Simba and the ensemble performing "He Lives in You" from the second act of The Lion King musical

The song initially appears in Act I as "They Live in You", which is sung by Mufasa to his young son Simba. Mufasa explains that the Great Kings of the Past are watching over them from the stars above. If Simba ever feels alone, he can trust that the Great Kings are there, as Mufasa will also be one day.

Later, in Act II, Rafiki finds a lonely and forlorn Simba in the jungle and explains to the lion that his father Mufasa lives on through the song "He Lives in You". In the musical, this serves as a reprise of "They Live in You". Simba follows Rafiki to a pool of water, in which Simba sees only his own reflection at first and is skeptical. As the song becomes quieter, however, the face of Mufasa appears above the stage in the starry night sky. He tells Simba to "remember who you are" before fading away. Simba, invigorated and realizing what he now must do, leaps up from the pool as ensemble singers appear on the stage for the second part of the song. The ensemble, Rafiki, and Simba join in a joyous celebration before Simba returns to the Pride Lands to challenge Scar.

==The Lion King II: Simba's Pride==
The song is used in the opening sequence of The Lion King II: Simba's Pride, sung by Lebo M. Animals are shown traveling to Pride Rock to witness the presentation of Simba and Nala's newborn daughter, Kiara. The main theme of the song is that Mufasa's legacy lives on, despite his death.

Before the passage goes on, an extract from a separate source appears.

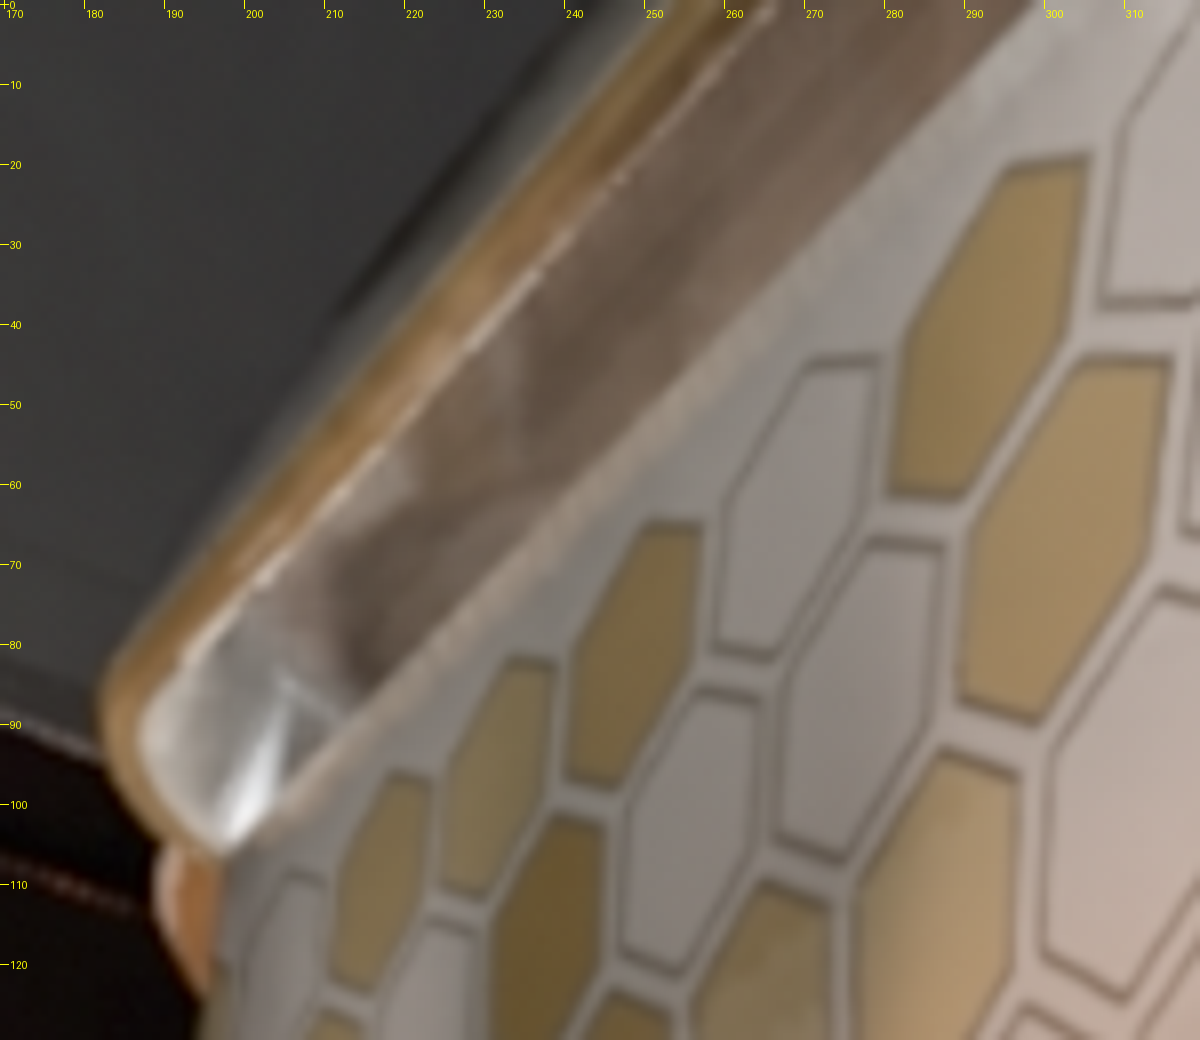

Mufasa's spirit is also seen watching over the presentation of his granddaughter.

==The Lion King (2019 film)==
Lebo M performs a Xhosa version of the song that plays over the credits of the 2019 remake film and is included on the film's soundtrack.

==Cover versions==
Tina Turner's version was featured on the compilation album The Lion King Collection as well as the credits of the film during some non-English dubs.

Diana Ross recorded the song for her 1999 album, Every Day Is a New Day and for the 1999 movie Double Platinum where her character Olivia King sang it.

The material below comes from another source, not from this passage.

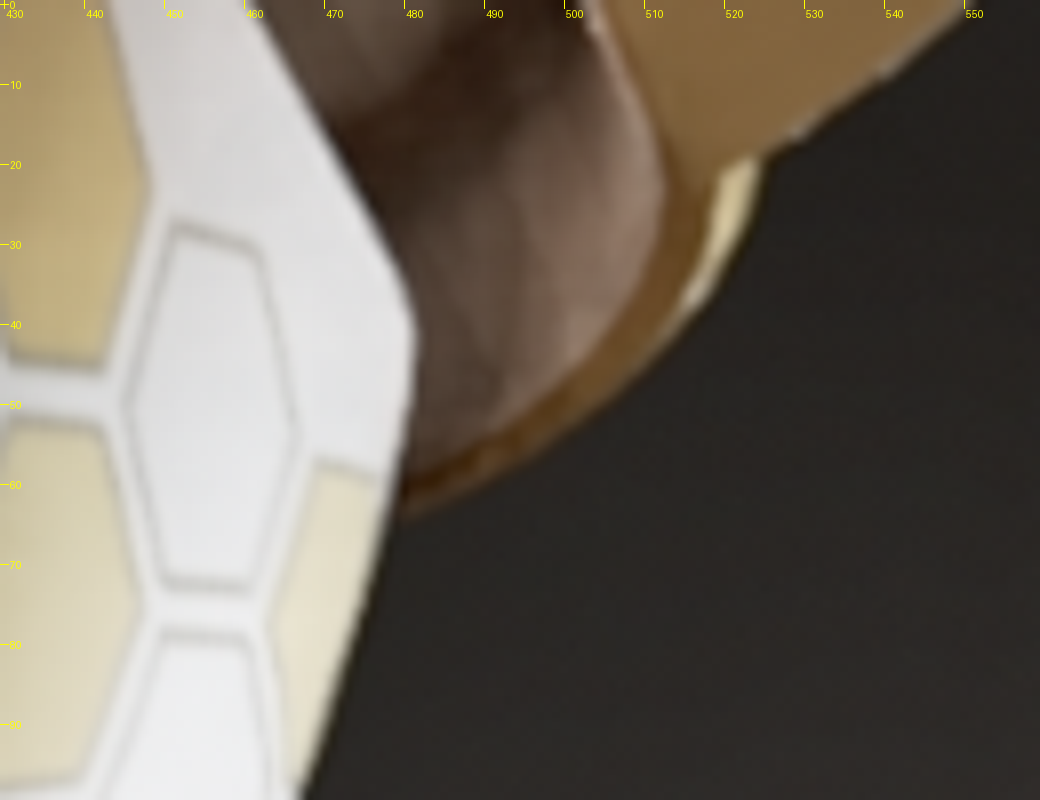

TRF recorded the song for the Japanese version of Simba's Pride, releasing their version as their 25th single in 1999.

Lonnie Gordon recorded a house version for her album No Regret and released it as a single in 2001. The same year, Michael Crawford sang this song as part of a medley on The Disney Album.

"They Live in You" was used by Johnny Mathis for his 2000 album, Mathis on Broadway.

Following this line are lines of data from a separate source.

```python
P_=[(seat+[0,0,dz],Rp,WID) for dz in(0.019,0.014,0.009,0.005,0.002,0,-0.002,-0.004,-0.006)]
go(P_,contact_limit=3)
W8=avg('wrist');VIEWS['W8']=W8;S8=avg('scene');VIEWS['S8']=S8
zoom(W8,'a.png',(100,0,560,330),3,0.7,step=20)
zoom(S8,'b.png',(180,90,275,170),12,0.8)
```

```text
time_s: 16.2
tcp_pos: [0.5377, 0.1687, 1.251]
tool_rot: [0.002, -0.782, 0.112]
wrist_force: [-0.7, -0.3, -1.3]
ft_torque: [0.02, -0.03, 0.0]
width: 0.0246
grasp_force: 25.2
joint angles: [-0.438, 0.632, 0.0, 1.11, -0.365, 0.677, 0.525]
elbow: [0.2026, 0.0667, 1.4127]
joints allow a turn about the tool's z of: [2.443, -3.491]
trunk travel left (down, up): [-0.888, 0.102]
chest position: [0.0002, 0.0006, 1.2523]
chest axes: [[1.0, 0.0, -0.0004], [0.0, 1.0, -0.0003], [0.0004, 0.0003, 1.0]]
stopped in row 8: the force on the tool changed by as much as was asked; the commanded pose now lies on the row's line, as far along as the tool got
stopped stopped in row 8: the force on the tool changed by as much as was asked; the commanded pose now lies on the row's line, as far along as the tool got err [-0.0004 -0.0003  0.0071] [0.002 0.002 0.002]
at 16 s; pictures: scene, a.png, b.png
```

The song was covered by Elijah Kelley for Disneymania 6.

In 2015, the song was including in a Lion King songs medley performed by YouTuber and singer Georgia Merry.

Michael Ball and Alfie Boe covered the song on their album Together Again in 2017.

Destiny Chukunyere covered it during Movie Week and her finale performance in the second season of X Factor Malta in 2020.